Wie herrlich lauchtet
Mir die Natur,
Wie glänzt die Sonne,
Wie lacht die Flur…

В эту минуту слышу, в саду составился живой, звонкий, ладный хор. Поют русские песни, шевелящие душу, поют «В темном лесе…», а вот затянули другую, и слышу припев: «Две собачки впереди, два лакея позади…», «Ваша воля, ваша власть…» и прочее.

Пение разнохарактерное…»

Каково?! Кто бы мог вообразить, что человек, о котором говорили и писали то, что говорили, и писали о Константине Петровиче, в зрелой и вполне осознанной юности чирикал и запевал любимую майскую песню, да еще на языке лютеран и католиков! Кто бы мог подумать?! Невероятно! И вместе с тем очень вероятно и очень похоже и не вызывает у меня ни тени сомнений. И напрасно мне будут приводить факты из биографии жестокосердного и призывавшего к восстаниям Маркса, который мечтал стать поэтом и слагал стихи, или Сталина, грешившего тем же, или какого-нибудь Дзержинского вкупе с Андроповым, игравшим на рояле и тоже слагавшим лирические вирши, одновременно гноя в лагерях и тюрьмах тысячи талантливых людей лишь за то, что они чувствовали, думали и писали не так, как хотелось коммунистам. Только, кажется, Ленин, а позднее Ягода и Ежов с Берией не терзали бумагу. Впрочем, Ежов, рассказывают, пел. — А его неродная дочь, сосланная на Север, до сих пор слагает стихи. Стремление людей определенного психологического склада превратить себя в творцов и в творениях излить душу общеизвестно. Но их примеры, если кто-либо попытается воспользоваться этим одиозным приемом для того, чтобы низвести мое удивление до уровня ошибочного утверждения или пошлости, не окажут серьезного воздействия на думающего читателя. Я убежден, что в интеллект юного правоведа закладывался цивилизованный психологический фундамент. Как образованный европеец, Константин Петрович не старался насиловать собственную природу и оставался таким, каким она его создала. Он не принуждал себя слагать оды, когда был призван к иному.
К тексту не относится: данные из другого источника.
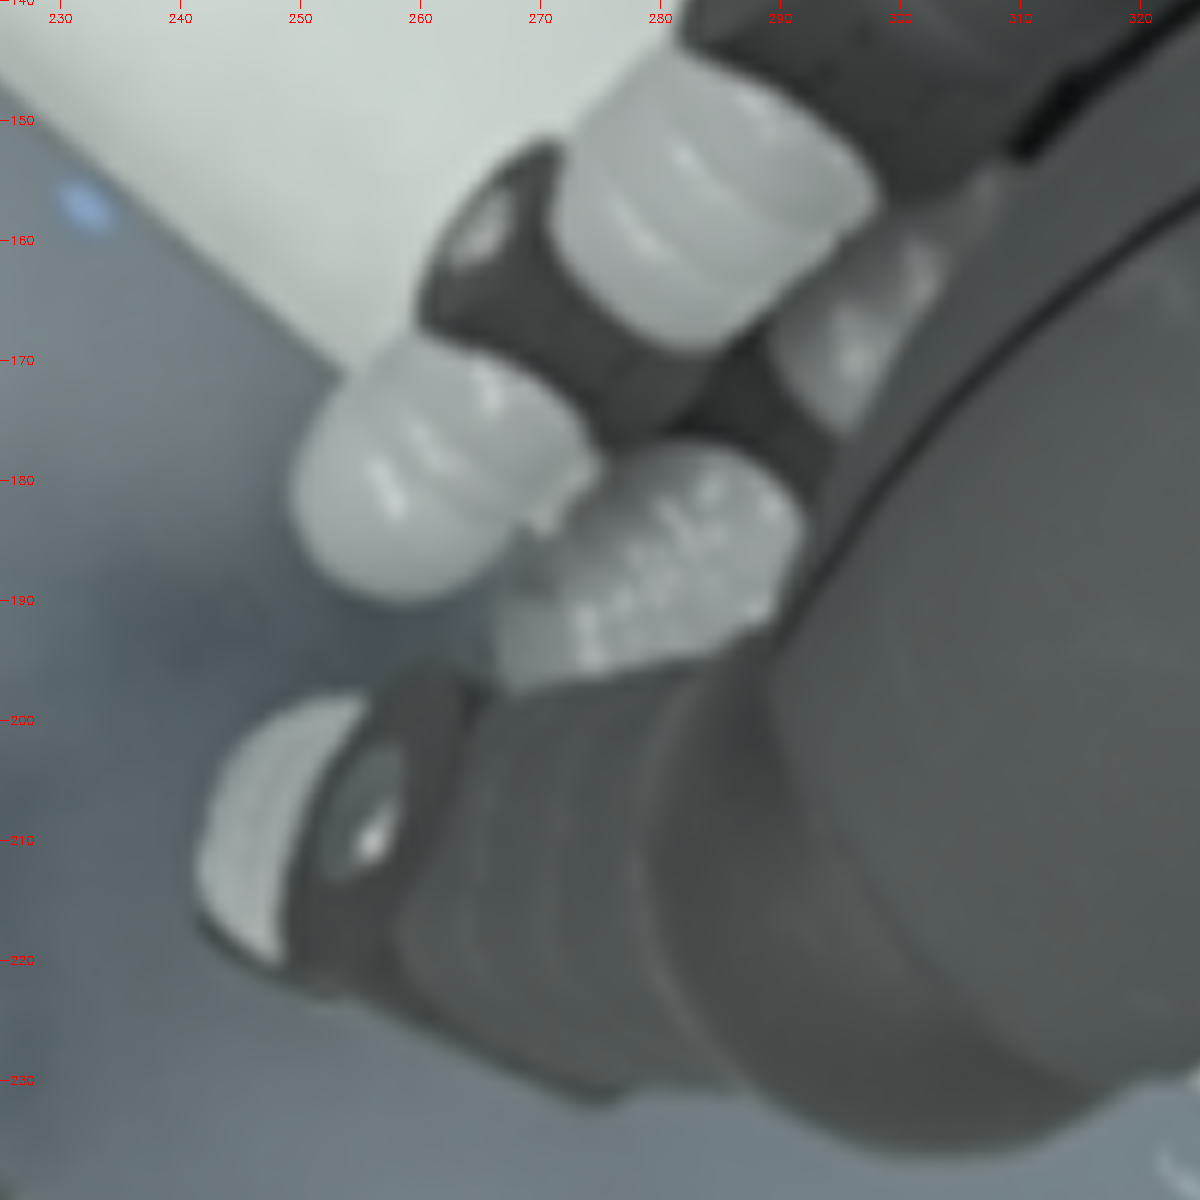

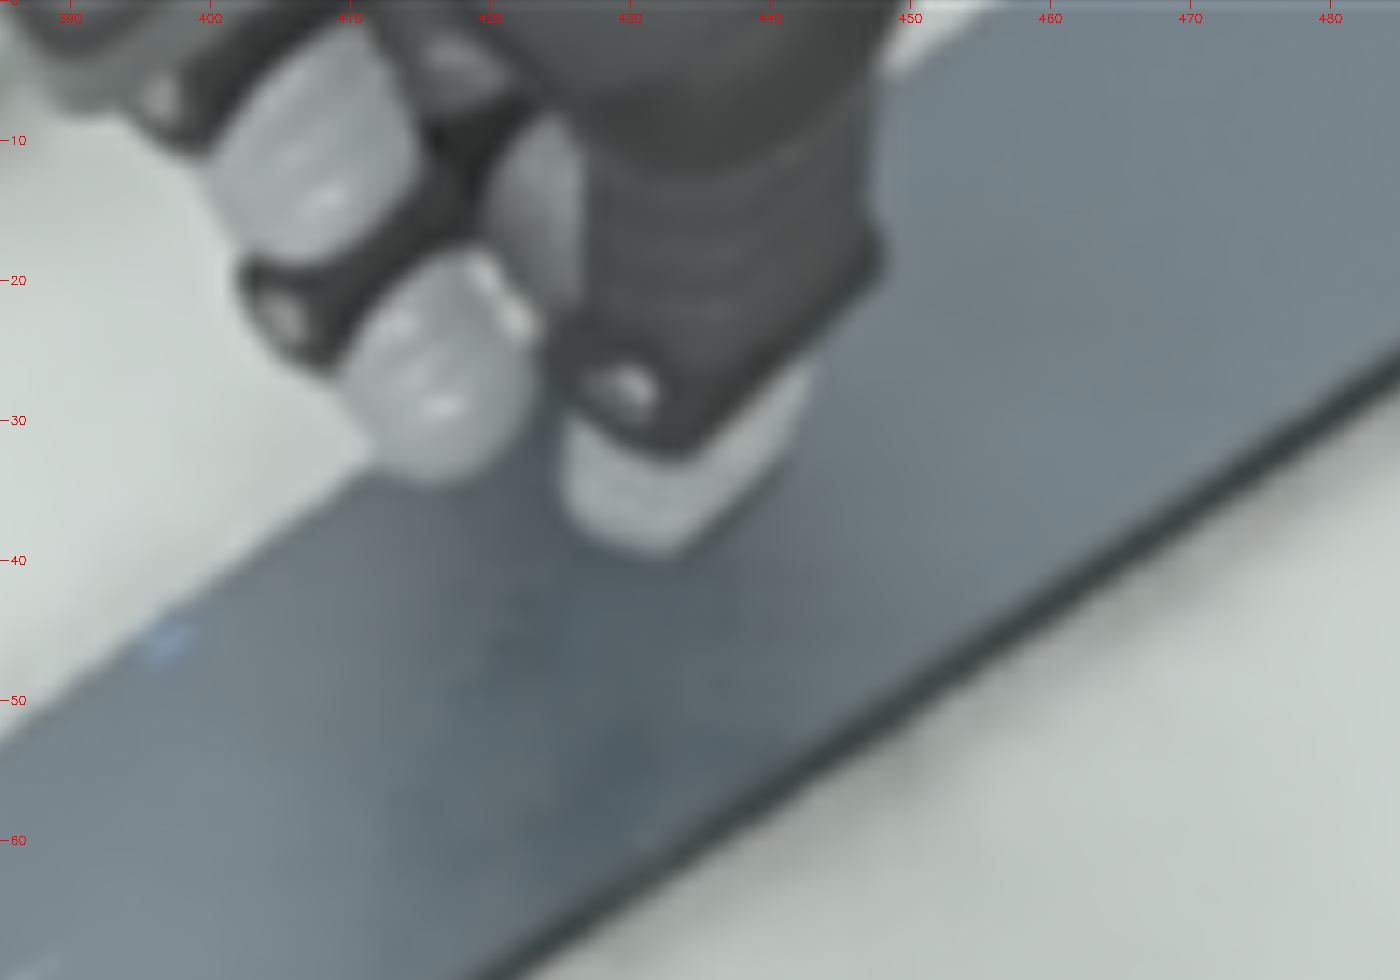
«Вспоминаю, как зимою в спальнях, — продолжал Константин Петрович заполнять дневник прекрасным, выработанным почерком, — Юша садится к фортепиано и запевает своим приятным тенором цыганские песни и романсы «За Уралом за рекой…», «Скинь-ка шапку…» и прочее, а около него кружок любителей слушает и подпевает». И опять здесь возникают немцы, которые в тесном единстве с русскими предаются отнюдь не греховному занятию. Среди главных голосов — непременно силач и шалун Раден. Он хвалится своей октавой, пристает, хотя и немец, к церковным певчим и любит, подойдя к окну, пустить ее в стекло на полную мощь. У немцев глотки крепкие и голоса красивые. Вообще немцев в училище хватает. Константин Петрович сошелся с одним, по фамилии Энгельгардт. Немцы местные ввели в употребление дорогие их сердцу хоры, которые и остальные охотно поют с ними.

Вокруг учебного процесса

Перед очередным выпуском государь зачастил в училище. Дежурные флигель-адъютанты не сообщали Пипу об инспекции его заведения. Но он прознавал о намерениях императора какими-то неведомыми путями. Служители мыли и мели коридоры и классы, осматривали мундиры — все ли пуговицы на месте, особое внимание уделяли лазарету. Император везде и всегда посещал оные богоугодные заведения. Протоиерей Михаил Измайлович Богословский, по прозвищу Батька, покровительствовавший Константину Петровичу и Юше Оболенскому за их приверженность к церковной обрядности и изящной литературе и даже приглашавший к себе на обед, хоть и постный, но вкусный, без устали репетировал с певчими. Батьку, в общем, любили в училище, несмотря на то что Пиц принуждал его участвовать в допросах воспитанников, когда Берар и Андреев, учинив обыск, обнаружили массу недозволенного и предосудительного. Тогда хотели удалить Готовцева, Тунцельмана, Квиста, Оголина, Свечина, Жулковского и Замятина, засадив в лазарет. Константин Петрович делился с Юшей Оболенским:

— Грустно, грустно! Несправедливо! Слишком жестокое наказание! А наказание должно во что бы то ни стало соответствовать проступку, иначе это месть, а не наказание. Но, видно, fiat justitia, pereat mundus!

Воспитанники тогда Батьку втихомолку изругали, но в других случаях он противостоял Пипу, нередко забывая о христианском смирении и необходимости подчиняться властям. Беседы с Константином Петровичем и прочими отмеченными им воспитанниками он вел долгие и весьма любопытные, обнаруживая совершенно неожиданное знание светских книг.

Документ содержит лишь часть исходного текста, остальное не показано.